I got a scalar curvature of

$$R = \frac{2}{ab^2}(\frac{a'b'}{b} - a'') - \frac{4a'c'}{ab^2c} + \frac{4}{b^2c}(\frac{b'c'}{b} - c'') + \frac{2}{c^2}(1 - \frac{c'^2}{b^2}).$$

But I want to use the gauge where $r$ is proper length, i.e. $b(r) = 1$. Of course the problem is that $r$ may in general become timelike, and since the functions we use in this method do not absorb the minus sign, we have to treat each possibility separately. So I have to redo it with $g_{tt}$ positive and $g_{rr}$ negative.

But because the 1-forms we construct do not contain the minus sign, I don't see anything changing in the calculation of the Riemann components. Even in the last step,

${R^\rho}_{\sigma\mu\nu} = e^\rho_a {R^a}_{bcd} e^b_\sigma e^c_{\mu} e^d_{\nu}$

when calculating the inverse frame matrix via

$e^\mu_i = e^j_{\nu} \eta_{ij} g^{\mu\nu}$

since the transform is diagonal anyway, the signs in the frame and coordinate metrics just cancel out.

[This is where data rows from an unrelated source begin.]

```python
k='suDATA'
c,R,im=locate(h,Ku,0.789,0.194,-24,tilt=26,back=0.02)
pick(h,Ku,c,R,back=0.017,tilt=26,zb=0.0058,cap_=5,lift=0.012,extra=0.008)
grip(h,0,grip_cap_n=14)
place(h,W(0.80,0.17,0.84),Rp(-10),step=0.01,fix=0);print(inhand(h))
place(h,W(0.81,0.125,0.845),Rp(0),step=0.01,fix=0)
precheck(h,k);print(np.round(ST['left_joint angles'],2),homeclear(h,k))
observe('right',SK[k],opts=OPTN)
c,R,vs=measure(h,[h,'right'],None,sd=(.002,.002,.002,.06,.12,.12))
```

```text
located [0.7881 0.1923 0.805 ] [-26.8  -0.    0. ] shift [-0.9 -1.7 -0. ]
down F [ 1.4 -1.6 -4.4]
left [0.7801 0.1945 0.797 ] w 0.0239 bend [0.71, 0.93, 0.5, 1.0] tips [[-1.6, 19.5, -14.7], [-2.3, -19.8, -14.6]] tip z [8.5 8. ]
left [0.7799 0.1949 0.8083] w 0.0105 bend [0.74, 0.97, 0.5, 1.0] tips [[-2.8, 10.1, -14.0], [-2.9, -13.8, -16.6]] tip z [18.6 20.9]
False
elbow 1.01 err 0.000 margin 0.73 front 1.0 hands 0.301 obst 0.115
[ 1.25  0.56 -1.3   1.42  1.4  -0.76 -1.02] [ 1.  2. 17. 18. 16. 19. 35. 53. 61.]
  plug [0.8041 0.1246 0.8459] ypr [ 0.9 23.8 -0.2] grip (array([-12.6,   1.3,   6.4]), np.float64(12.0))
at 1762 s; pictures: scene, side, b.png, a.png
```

Well if the (1, 3) coordinate Riemann components are all the same, then so are the coordinate Ricci components. So it's only the Ricci-to-scalar step where anything changes.

$R = g^{\mu\nu}R_{\mu\nu}$

So we just flip the contributions from $R_{tt}$ and $R_{rr}$. But that has an effect that seems completely wrong to me: it wipes out the two middle terms from the expression for $R$ I had above. How could that be at all possible? We just switch which coordinate is timelike and all of a sudden the curvature has a completely different formula? I don't think so... But I've been going over and over the steps and I just don't see what I'm missing. So I'd love to hear your input!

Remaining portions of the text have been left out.